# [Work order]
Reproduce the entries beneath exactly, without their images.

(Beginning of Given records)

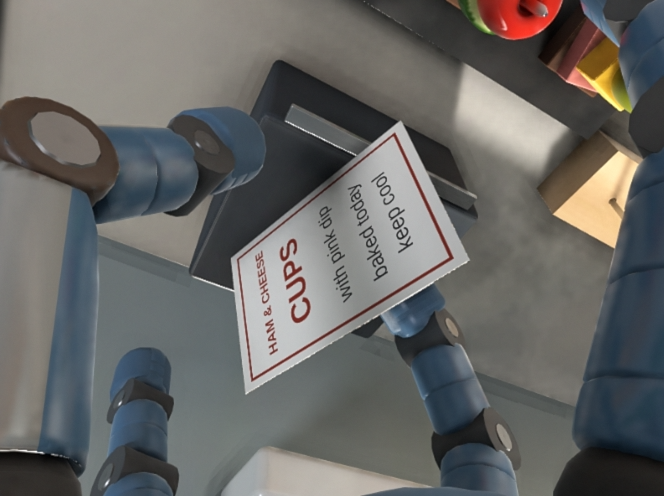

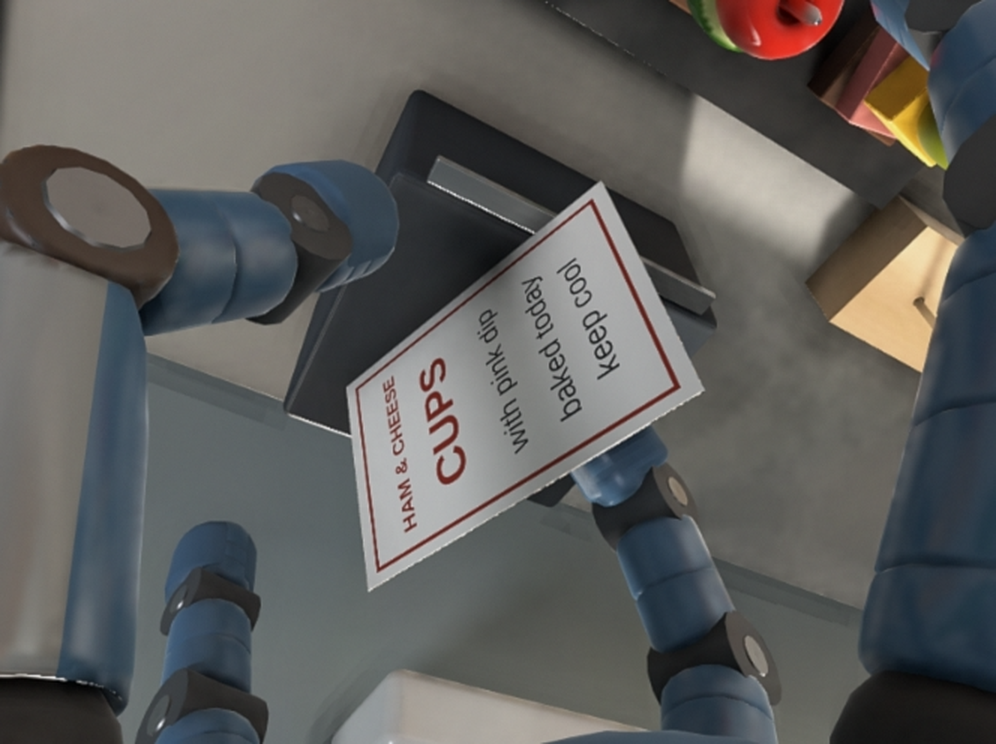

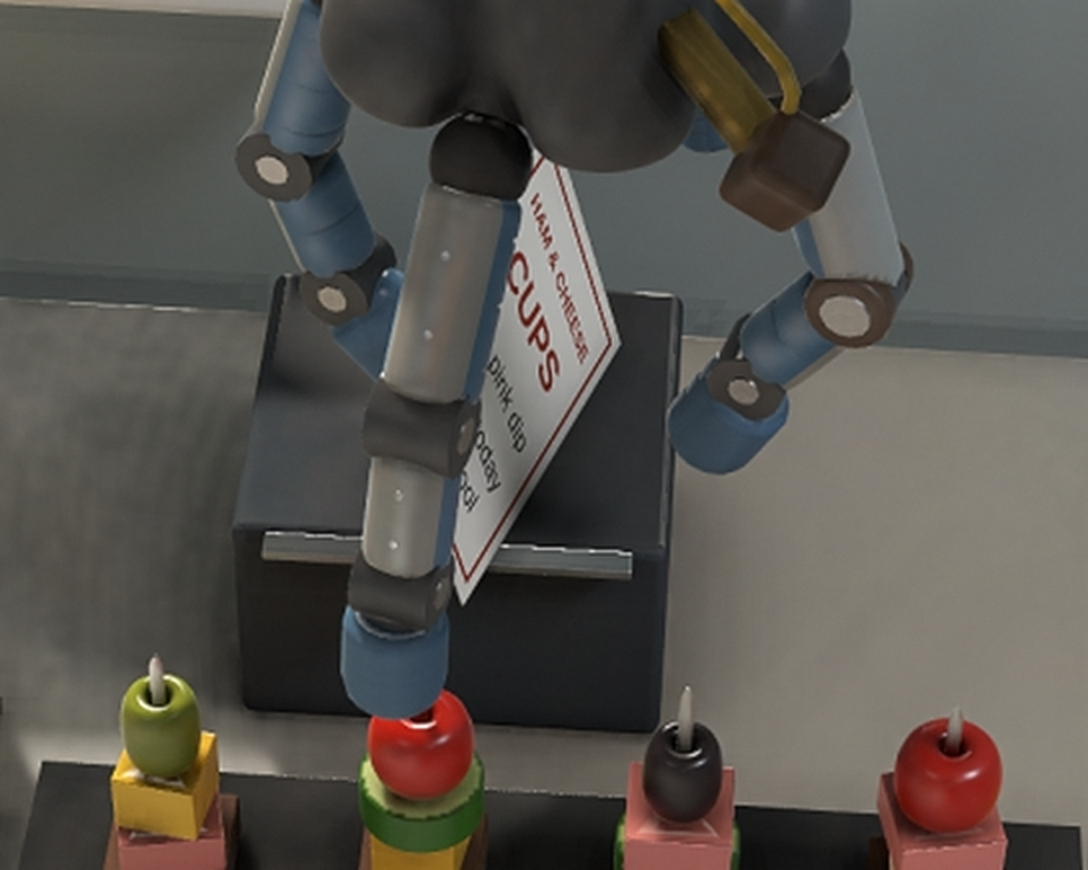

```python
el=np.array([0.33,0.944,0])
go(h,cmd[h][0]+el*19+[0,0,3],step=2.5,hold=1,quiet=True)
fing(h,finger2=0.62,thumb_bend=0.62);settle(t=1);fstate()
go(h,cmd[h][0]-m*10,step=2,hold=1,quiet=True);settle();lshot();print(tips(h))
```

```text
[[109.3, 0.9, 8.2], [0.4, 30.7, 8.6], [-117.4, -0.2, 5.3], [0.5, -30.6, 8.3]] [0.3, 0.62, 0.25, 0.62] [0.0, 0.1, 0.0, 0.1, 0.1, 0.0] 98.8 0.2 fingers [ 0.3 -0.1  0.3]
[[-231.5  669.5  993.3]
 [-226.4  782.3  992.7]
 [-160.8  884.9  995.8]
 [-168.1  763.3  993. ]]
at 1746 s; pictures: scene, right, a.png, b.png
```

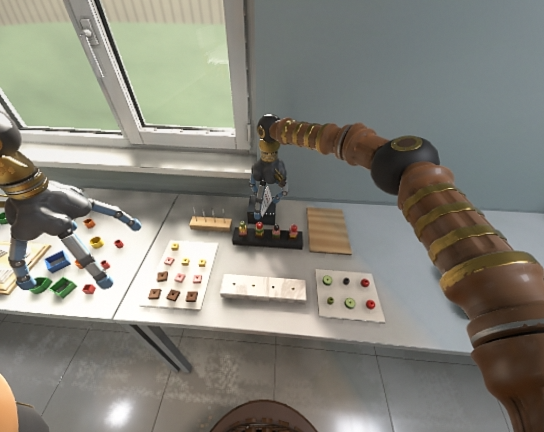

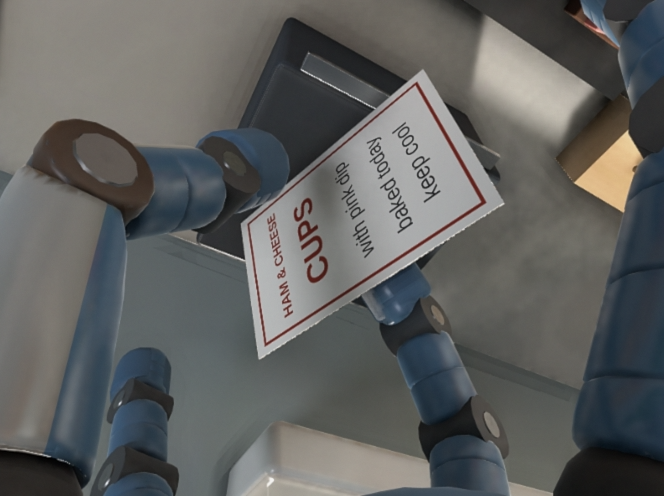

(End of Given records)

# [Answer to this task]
```python
el=np.array([0.33,0.944,0])
go(h,cmd[h][0]+el*19+[0,0,3],step=2.5,hold=1,quiet=True)
fing(h,finger2=0.62,thumb_bend=0.62);settle(t=1);fstate()
go(h,cmd[h][0]-m*10,step=2,hold=1,quiet=True);settle();lshot();print(tips(h))
```

```text
[[109.3, 0.9, 8.2], [0.4, 30.7, 8.6], [-117.4, -0.2, 5.3], [0.5, -30.6, 8.3]] [0.3, 0.62, 0.25, 0.62] [0.0, 0.1, 0.0, 0.1, 0.1, 0.0] 98.8 0.2 fingers [ 0.3 -0.1  0.3]
[[-231.5  669.5  993.3]
 [-226.4  782.3  992.7]
 [-160.8  884.9  995.8]
 [-168.1  763.3  993. ]]
at 1746 s; pictures: scene, right, a.png, b.png
```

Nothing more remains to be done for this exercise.